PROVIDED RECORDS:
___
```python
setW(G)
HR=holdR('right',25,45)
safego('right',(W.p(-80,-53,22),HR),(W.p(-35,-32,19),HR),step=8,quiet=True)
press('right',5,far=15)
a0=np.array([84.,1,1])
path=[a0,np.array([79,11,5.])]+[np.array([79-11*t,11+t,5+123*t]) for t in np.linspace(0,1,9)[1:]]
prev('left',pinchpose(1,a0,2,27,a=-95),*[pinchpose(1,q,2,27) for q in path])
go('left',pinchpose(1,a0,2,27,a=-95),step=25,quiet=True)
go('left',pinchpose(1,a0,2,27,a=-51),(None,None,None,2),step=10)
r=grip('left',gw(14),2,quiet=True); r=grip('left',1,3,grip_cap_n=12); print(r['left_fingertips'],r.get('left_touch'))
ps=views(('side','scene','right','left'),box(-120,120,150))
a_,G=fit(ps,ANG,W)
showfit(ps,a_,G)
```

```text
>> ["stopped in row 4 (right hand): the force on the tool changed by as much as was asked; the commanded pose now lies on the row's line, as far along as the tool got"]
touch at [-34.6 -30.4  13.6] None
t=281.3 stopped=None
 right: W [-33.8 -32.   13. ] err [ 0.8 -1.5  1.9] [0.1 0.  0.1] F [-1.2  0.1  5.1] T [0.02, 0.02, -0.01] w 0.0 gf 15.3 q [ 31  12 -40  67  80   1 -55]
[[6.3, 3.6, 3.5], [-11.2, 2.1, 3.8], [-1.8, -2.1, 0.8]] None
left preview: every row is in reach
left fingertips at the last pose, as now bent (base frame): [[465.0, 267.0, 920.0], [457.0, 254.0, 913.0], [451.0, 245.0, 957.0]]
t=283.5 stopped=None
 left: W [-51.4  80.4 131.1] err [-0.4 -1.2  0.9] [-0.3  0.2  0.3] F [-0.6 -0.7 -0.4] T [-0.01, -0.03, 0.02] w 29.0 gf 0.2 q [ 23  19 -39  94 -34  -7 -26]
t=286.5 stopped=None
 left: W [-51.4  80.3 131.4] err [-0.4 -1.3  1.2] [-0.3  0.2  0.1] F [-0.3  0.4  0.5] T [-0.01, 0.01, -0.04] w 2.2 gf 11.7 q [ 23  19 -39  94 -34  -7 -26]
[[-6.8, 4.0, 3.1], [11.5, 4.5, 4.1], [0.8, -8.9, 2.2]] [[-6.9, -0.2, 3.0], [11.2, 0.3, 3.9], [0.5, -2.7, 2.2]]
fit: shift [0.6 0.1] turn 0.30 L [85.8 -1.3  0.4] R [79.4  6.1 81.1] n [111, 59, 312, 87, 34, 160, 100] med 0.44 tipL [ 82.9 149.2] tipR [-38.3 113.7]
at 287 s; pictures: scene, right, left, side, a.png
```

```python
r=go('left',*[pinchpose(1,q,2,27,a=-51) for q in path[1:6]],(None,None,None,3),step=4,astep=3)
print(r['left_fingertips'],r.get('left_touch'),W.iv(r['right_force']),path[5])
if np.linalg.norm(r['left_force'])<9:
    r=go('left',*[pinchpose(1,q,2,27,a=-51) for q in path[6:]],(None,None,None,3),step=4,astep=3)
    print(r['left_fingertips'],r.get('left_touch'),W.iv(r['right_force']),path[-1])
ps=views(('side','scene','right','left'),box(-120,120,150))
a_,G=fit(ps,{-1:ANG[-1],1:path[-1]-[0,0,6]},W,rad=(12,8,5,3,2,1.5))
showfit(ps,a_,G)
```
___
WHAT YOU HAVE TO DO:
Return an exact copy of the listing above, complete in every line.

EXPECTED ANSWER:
```python
setW(G)
HR=holdR('right',25,45)
safego('right',(W.p(-80,-53,22),HR),(W.p(-35,-32,19),HR),step=8,quiet=True)
press('right',5,far=15)
a0=np.array([84.,1,1])
path=[a0,np.array([79,11,5.])]+[np.array([79-11*t,11+t,5+123*t]) for t in np.linspace(0,1,9)[1:]]
prev('left',pinchpose(1,a0,2,27,a=-95),*[pinchpose(1,q,2,27) for q in path])
go('left',pinchpose(1,a0,2,27,a=-95),step=25,quiet=True)
go('left',pinchpose(1,a0,2,27,a=-51),(None,None,None,2),step=10)
r=grip('left',gw(14),2,quiet=True); r=grip('left',1,3,grip_cap_n=12); print(r['left_fingertips'],r.get('left_touch'))
ps=views(('side','scene','right','left'),box(-120,120,150))
a_,G=fit(ps,ANG,W)
showfit(ps,a_,G)
```

```text
>> ["stopped in row 4 (right hand): the force on the tool changed by as much as was asked; the commanded pose now lies on the row's line, as far along as the tool got"]
touch at [-34.6 -30.4  13.6] None
t=281.3 stopped=None
 right: W [-33.8 -32.   13. ] err [ 0.8 -1.5  1.9] [0.1 0.  0.1] F [-1.2  0.1  5.1] T [0.02, 0.02, -0.01] w 0.0 gf 15.3 q [ 31  12 -40  67  80   1 -55]
[[6.3, 3.6, 3.5], [-11.2, 2.1, 3.8], [-1.8, -2.1, 0.8]] None
left preview: every row is in reach
left fingertips at the last pose, as now bent (base frame): [[465.0, 267.0, 920.0], [457.0, 254.0, 913.0], [451.0, 245.0, 957.0]]
t=283.5 stopped=None
 left: W [-51.4  80.4 131.1] err [-0.4 -1.2  0.9] [-0.3  0.2  0.3] F [-0.6 -0.7 -0.4] T [-0.01, -0.03, 0.02] w 29.0 gf 0.2 q [ 23  19 -39  94 -34  -7 -26]
t=286.5 stopped=None
 left: W [-51.4  80.3 131.4] err [-0.4 -1.3  1.2] [-0.3  0.2  0.1] F [-0.3  0.4  0.5] T [-0.01, 0.01, -0.04] w 2.2 gf 11.7 q [ 23  19 -39  94 -34  -7 -26]
[[-6.8, 4.0, 3.1], [11.5, 4.5, 4.1], [0.8, -8.9, 2.2]] [[-6.9, -0.2, 3.0], [11.2, 0.3, 3.9], [0.5, -2.7, 2.2]]
fit: shift [0.6 0.1] turn 0.30 L [85.8 -1.3  0.4] R [79.4  6.1 81.1] n [111, 59, 312, 87, 34, 160, 100] med 0.44 tipL [ 82.9 149.2] tipR [-38.3 113.7]
at 287 s; pictures: scene, right, left, side, a.png
```

```python
r=go('left',*[pinchpose(1,q,2,27,a=-51) for q in path[1:6]],(None,None,None,3),step=4,astep=3)
print(r['left_fingertips'],r.get('left_touch'),W.iv(r['right_force']),path[5])
if np.linalg.norm(r['left_force'])<9:
    r=go('left',*[pinchpose(1,q,2,27,a=-51) for q in path[6:]],(None,None,None,3),step=4,astep=3)
    print(r['left_fingertips'],r.get('left_touch'),W.iv(r['right_force']),path[-1])
ps=views(('side','scene','right','left'),box(-120,120,150))
a_,G=fit(ps,{-1:ANG[-1],1:path[-1]-[0,0,6]},W,rad=(12,8,5,3,2,1.5))
showfit(ps,a_,G)
```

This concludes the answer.